Lindsey doesn’t consider herself an emotional person. But talking about her injury, even now, can cause her to tear up.

“It’s just a very hard subject for me,” she says. “And not everybody knows exactly what I went through, and I think that’s hard for them to understand where I’m coming from and for me because it was so difficult. But if you don’t go through something, you don’t know how to handle it.”

But she’s turning her soccer setback into a positive. She learned from her injury how much she enjoyed helping people.

“I think she had a little bit of an interest (before her injury) but wasn’t really sure what she wanted to do, and I think this has really piqued her interest,” Rife says.

Lindsey worked in the medical tent at the DICK’S Sporting Goods Pittsburgh Marathon and the UPMC Health Plan Pittsburgh Half Marathon in May 2018 and 2019. She helped runners who needed assistance.

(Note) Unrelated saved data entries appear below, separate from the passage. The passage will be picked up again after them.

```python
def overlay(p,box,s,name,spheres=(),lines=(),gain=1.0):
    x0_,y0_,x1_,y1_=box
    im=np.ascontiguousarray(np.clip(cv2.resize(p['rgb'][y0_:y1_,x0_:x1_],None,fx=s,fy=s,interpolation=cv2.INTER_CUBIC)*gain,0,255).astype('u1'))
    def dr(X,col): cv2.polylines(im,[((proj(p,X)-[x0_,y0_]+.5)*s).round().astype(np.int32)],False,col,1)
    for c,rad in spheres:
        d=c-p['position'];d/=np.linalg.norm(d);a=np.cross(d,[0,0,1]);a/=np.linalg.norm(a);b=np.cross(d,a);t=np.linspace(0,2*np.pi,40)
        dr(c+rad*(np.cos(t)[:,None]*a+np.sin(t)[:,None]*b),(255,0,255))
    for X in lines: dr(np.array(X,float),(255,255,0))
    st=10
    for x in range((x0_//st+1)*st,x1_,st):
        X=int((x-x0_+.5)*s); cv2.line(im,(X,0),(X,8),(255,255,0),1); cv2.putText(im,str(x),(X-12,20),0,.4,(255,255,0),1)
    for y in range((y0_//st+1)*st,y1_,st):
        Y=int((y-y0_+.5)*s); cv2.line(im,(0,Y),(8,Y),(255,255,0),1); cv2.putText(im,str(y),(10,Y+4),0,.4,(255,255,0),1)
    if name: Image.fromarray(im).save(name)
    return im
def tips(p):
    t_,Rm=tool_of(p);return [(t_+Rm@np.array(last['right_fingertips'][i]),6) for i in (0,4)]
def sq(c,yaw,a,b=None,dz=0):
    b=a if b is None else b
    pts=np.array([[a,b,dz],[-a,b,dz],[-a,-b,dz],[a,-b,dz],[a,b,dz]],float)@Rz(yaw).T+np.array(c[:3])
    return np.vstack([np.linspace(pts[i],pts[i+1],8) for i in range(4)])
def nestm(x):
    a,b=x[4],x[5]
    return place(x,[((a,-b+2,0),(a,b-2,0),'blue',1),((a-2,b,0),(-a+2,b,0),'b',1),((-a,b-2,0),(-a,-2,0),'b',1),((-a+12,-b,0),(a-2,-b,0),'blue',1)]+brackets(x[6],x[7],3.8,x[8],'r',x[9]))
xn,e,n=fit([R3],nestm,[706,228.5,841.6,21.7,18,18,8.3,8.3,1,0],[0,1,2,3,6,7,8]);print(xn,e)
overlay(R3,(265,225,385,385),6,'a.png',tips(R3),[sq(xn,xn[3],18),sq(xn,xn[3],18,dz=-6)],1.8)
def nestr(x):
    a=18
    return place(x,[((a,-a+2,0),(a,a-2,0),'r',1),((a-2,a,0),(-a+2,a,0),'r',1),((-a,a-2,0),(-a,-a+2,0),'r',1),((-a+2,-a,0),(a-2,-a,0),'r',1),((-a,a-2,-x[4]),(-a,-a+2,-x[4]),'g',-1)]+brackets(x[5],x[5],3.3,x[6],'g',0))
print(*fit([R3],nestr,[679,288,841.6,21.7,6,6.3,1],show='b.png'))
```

She helped Rife out in Shaler’s athletic training room during the winter of her junior year.

She also answers others’ questions about Lisfranc injuries: from a teacher whose daughter suffered the injury, to people who reach out over social media.

“I just really enjoy being there for people, and I want to be an inspiration to others to get back to what they love doing,” Lindsey says.

Lindsey attends Penn State University; while she doesn’t play Division I soccer for the Nittany Lions, she does play recreationally. But that’s only part of her story: She plans to become a physical therapist or something else in the medical field.

“She made something that could have been completely devastating to a 16-year-old high school kid into something that will motivate her and propel her into the future,” Diana said. “I have no doubt that she would be one of the best physical therapists that anyone could want.”